Solar and Wind Electricity

In the 1980s, in Mudgee, and indeed across Australia, little was known or expected about the use of solar generated electricity. Wind generated electricity had been tried a generation or two ago, with 32 volt generators on isolated farms, mostly installed by a company caled Quirks.

But photovoltaic solar electricity panels were new, mostly used in isolated outback water pumping situations.

In the 1970s, many farms cut off 25acre blocks of land to sell to Mudgee immigrants from Sydney and other places. The blocks were without electricity, often in rough, isolated and rugged areas. Getting the power on could cost anything up to $20,000.

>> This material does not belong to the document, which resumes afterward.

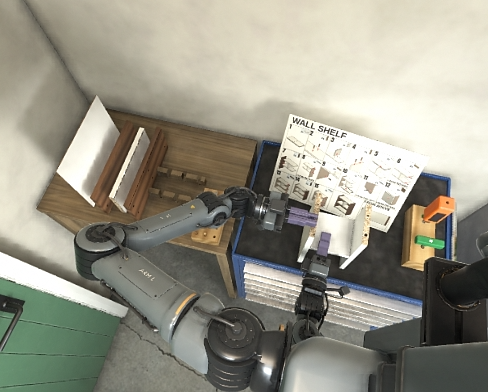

The Simmonds family first bought their 25 acre block in Mudgee in the mid 1970s. They sold up their house in Sydney and moved into a garage while they built a new home. The family used a generator in the garage, but on investigating the power supply for their house, were quoted $9,000 just to put the power on. Then there was a stiff service fee every quarter for reading the metre on top of one of the highest electricity charges in the state.


The family decided to investigate other sources of power, and approached Quirks and Solarex in Sydney, Quirks for wind powered electricity, Solarex for solar generated electricity. They had spoken to one man from Maitland Bar, Carl Maikin, who was using one solar panel to run a 12 volt black and white television and a light.

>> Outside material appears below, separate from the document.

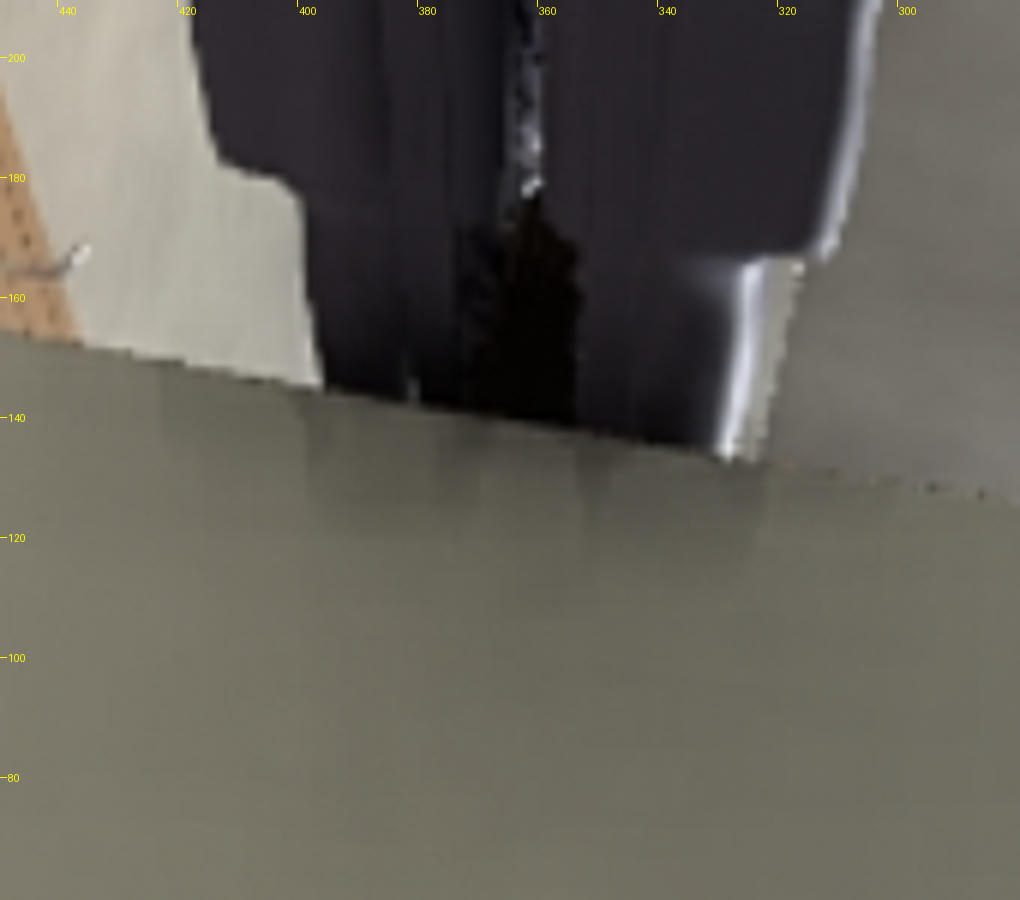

Advisors at Solarex saw no reason why solar panels could not run a whole household. They supplied eight  37 watt panels which were wired in with a 24 volt wind generator from Quirks, leaving one system to back up the other. The family already had their generator in case of emergency. The Simmonds family believe they were the first in Australia to pioneer the use of solar and wind energy to supply the power for a whole house. This was in 1981, but if there is someone else, please let us know. The family had an inverter for 240 volt appliances, washing machine, vacuum cleaner etc.


Word spread amongst the ‘blockies’ of Mudgee region, and people came from everywhere to see and talk about the natural electricity. So the Simmonds family became agents for both Solarex and Quirks, forming their own small business, and attended the Mudgee Small Farm Field Days to educate people on the new electricity system. Hundreds of families on small blocks around Mudgee adopted th new form of energy source. From that time on many small farms used solar and/or wind energy for their electrical needs.

The Simmonds family liaised with Government Departments, major appliance manufacturers and Solarex to improve the system, leading to the five star rating for white good appliances and improved insulation and drawer access for fridges and freezers. Many 12 and 24 volt appliances were imported to provide 12/24 volt freezers and other appliances, often incorporating marine equipment for household use. Thence began 12 volt camping equipment, including small 12 volt fridges.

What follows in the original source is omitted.